In a dream Dad leaves me a note: "Dear Sean, you already know how to grieve, I taught you this, Love Dad." Sunlight blurs the horizon waking up. I will never have what I want, thus this loveliness, thus this suffering.
I went for long walks as a child - farther into the forest than children are meant to go alone - and learned what you learn when you meet, are eaten by, and yet survive somehow the witch. Is a sentence intelligent, is a flower? There's something in your eyes that makes it clear we're finished hiding.
What is "all the way" now anyway? Glasses off means no longer knowing what bird is in the maple tree, unless it's a cardinal because even blind I know cardinals. She trespasses, lays graffiti on the cathedral and come stains in the sanctum, all to make clear there are neither sanctums nor cathedrals, thus liberating my captivated, confused-about-salvation soul.
Snow falling in parts of the landscape I betrayed. It's like Vermont is a two-syllable prayer. Who needs saving again?
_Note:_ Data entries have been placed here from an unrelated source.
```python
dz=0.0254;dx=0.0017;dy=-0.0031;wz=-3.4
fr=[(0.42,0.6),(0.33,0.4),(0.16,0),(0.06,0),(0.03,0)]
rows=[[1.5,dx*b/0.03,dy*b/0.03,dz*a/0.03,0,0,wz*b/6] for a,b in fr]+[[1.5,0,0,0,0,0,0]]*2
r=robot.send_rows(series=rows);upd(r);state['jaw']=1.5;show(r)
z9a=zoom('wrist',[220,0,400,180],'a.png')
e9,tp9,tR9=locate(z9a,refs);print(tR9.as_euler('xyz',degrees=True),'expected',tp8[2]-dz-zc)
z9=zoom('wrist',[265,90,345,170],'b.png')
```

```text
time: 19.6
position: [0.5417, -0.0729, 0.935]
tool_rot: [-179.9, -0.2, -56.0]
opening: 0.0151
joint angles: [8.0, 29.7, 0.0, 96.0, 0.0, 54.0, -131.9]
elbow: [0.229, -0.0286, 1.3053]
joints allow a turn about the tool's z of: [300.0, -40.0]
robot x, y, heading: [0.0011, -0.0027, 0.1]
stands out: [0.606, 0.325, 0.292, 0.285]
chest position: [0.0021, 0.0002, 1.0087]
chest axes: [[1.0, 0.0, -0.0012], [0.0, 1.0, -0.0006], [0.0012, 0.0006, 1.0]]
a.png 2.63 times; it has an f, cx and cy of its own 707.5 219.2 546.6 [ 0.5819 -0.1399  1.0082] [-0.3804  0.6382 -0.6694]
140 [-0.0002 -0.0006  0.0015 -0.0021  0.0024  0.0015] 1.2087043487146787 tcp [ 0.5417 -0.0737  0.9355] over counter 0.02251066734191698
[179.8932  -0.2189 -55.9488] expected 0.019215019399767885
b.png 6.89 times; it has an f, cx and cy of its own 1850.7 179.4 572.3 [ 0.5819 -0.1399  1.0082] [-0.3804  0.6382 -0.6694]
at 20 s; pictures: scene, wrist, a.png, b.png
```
It's a relief to know that we are at last beyond the argument, beyond suspicion. Deer work together, a cooperative intensity we can't imagine. The war zones we worship, the peace plans we scuttle in hotels we can't afford.
Church reaches the bedroom - spills its rituals and stained glass on the sheets - and now what? There are depths of beauty I still cannot manage. Begging the dispensation of non-existent Gods, knowing it's all futile, and yet.
So I left Emily Dickinson staring at an empty table, so what? Whose hunger, whose meal, and who counts the sparrow choking on these bitter crumbs?